À ce moment-là, le professeur Ishihara reprit son souffle, prit le verre d'eau sur la table et but une gorgée.

Le cœur de Sainte-Mei battait si fort qu'elle avait l'impression qu'il allait lui sortir de la poitrine.

Elle n'avait même pas remarqué que ses lèvres étaient légèrement entrouvertes et qu'elle respirait bruyamment. Comme le professeur n'avait pas encore pris la parole, Shengmei réalisa seulement à ce moment-là le bruit de sa respiration. Elle déglutit rapidement et ferma la bouche, mais le tremblement dans sa poitrine ne s'apaisa pas immédiatement. Après avoir fermé la bouche, l'air s'échappa rythmiquement de son nez – Shengmei se sentit gênée et se couvrit rapidement le nez et la bouche pour minimiser le bruit. Elle ferma les yeux et prit une profonde inspiration. Shengmei ne comprenait pas pourquoi elle était si excitée, pourquoi elle était si obsédée par les mitochondries. Pourquoi ? Elle n'arrivait pas à comprendre. « Boum », « boum », « boum ». Son cœur battait toujours la chamade, son front était couvert de sueur, sa poitrine et l'intérieur de ses cuisses étaient trempés de sueur, ses vêtements collant à sa peau. Shengmei essuya la sueur de son front du bout des doigts, ne sentant qu'un résidu collant. Shengmei ouvrit les yeux, sortit un mouchoir de son sac et s'essuya le front et la nuque. En regardant à nouveau l'écran, elle constata que le professeur Ishihara avait déjà abordé le sujet de l'ADN mitochondrial.

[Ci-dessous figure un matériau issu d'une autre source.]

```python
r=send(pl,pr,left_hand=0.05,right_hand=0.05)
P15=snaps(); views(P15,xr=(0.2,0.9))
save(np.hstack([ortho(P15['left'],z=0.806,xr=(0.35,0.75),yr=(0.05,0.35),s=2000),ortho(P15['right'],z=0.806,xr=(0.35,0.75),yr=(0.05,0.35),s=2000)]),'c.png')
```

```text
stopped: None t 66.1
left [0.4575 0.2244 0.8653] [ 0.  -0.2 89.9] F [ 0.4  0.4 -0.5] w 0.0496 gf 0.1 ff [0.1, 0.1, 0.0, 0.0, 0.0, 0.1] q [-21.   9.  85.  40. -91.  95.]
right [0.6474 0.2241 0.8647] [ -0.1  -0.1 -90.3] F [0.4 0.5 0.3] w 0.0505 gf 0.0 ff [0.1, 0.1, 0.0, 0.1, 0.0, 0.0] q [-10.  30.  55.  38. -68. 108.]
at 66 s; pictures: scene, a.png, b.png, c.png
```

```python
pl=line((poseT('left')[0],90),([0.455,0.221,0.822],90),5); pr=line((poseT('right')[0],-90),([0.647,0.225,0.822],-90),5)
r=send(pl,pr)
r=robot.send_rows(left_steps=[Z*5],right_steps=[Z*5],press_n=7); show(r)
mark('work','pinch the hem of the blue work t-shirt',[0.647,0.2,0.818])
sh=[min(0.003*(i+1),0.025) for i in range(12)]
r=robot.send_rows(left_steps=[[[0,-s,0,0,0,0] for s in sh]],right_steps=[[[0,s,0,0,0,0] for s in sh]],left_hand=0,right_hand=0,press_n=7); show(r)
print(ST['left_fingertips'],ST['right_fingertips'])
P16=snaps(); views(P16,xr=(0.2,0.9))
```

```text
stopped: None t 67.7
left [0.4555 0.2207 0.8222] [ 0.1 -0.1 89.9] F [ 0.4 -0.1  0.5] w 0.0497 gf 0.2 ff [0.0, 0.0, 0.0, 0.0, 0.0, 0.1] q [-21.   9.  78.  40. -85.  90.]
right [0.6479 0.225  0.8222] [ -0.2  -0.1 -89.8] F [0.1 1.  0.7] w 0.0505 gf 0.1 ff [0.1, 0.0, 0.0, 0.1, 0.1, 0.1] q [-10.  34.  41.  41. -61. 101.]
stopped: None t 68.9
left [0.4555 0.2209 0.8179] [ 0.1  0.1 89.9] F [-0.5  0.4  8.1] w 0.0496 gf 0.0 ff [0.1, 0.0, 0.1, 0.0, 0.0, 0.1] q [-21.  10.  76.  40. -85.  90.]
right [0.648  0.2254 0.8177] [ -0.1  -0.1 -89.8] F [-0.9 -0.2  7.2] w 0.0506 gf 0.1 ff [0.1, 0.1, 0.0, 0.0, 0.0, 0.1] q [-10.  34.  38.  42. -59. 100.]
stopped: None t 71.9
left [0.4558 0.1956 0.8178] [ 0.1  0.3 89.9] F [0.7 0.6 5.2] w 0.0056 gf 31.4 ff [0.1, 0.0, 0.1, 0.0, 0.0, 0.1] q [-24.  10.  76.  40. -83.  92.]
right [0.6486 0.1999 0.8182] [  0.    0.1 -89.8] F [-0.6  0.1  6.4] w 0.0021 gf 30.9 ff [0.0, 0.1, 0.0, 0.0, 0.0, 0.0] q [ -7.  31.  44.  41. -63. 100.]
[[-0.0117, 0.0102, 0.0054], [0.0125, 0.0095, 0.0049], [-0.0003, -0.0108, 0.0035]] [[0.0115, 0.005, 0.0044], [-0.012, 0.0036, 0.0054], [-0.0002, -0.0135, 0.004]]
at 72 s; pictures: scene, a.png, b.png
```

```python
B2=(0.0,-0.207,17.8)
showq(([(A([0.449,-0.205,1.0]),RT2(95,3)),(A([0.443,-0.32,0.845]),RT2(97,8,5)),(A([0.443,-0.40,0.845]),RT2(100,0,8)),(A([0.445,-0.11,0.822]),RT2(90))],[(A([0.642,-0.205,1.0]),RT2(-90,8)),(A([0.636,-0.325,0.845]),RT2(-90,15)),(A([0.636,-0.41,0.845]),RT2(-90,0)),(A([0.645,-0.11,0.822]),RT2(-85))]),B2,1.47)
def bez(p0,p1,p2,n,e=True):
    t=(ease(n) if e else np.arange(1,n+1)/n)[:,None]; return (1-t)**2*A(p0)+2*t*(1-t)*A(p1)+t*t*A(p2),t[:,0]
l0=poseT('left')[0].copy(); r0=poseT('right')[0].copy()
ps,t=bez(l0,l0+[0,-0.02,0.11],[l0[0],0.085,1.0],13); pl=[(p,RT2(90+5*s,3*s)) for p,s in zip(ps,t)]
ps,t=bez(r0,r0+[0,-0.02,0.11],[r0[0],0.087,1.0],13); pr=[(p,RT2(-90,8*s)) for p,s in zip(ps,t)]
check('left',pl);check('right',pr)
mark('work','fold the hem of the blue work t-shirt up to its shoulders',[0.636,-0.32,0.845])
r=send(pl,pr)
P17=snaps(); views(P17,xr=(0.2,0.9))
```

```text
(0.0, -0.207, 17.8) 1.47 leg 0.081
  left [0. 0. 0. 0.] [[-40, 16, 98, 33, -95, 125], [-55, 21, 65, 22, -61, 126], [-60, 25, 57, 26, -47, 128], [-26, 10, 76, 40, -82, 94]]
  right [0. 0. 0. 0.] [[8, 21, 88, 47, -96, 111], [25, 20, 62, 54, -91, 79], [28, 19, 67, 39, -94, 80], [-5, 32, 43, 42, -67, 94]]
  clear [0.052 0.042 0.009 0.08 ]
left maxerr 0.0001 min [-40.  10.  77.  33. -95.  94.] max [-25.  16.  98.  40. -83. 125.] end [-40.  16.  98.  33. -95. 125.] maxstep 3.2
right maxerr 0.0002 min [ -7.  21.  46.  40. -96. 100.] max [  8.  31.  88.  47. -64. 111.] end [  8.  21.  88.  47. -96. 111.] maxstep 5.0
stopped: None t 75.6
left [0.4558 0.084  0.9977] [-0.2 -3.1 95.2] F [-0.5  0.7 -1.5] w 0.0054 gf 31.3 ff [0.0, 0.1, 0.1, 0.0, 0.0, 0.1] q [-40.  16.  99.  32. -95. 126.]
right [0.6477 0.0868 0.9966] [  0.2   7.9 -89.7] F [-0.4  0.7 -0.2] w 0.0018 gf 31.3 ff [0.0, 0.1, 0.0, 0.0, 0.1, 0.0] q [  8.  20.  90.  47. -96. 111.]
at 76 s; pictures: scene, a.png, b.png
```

Avec l'âge, des anomalies peuvent survenir dans l'ADN de nos mitochondries. Ces phénomènes semblent liés à une substance appelée espèces réactives de l'oxygène (ERO). Le professeur a cité plusieurs maladies causées par des anomalies des gènes mitochondriaux. Il a ensuite expliqué comment ces gènes sont transmis de génération en génération.

Il est intéressant de noter que les gènes mitochondriaux sont transmis par la mère. Lors de la fécondation, bien que les mitochondries du spermatozoïde pénètrent également dans l'ovule, dans des conditions normales, l'ADN mitochondrial paternel apporté par le spermatozoïde ne se multiplie pas dans l'ovule fécondé. Puisque seul l'ADN mitochondrial maternel peut se multiplier, la grande majorité des mitochondries d'un nouveau-né sont identiques à celles de sa mère. On peut donc affirmer que les gènes mitochondriaux sont transmis par la mère. Cependant, cela ne signifie pas que toutes les maladies causées par des anomalies des gènes mitochondriaux sont transmises par la mère. Les recherches visant à élucider ce mystère sont en cours et constituent l'un de nos sujets d'étude. Des études récentes ont montré que la transmission des gènes mitochondriaux n'est pas exclusivement maternelle… Bien entendu, une explication détaillée serait trop complexe, nous n'aborderons donc pas ce sujet aujourd'hui.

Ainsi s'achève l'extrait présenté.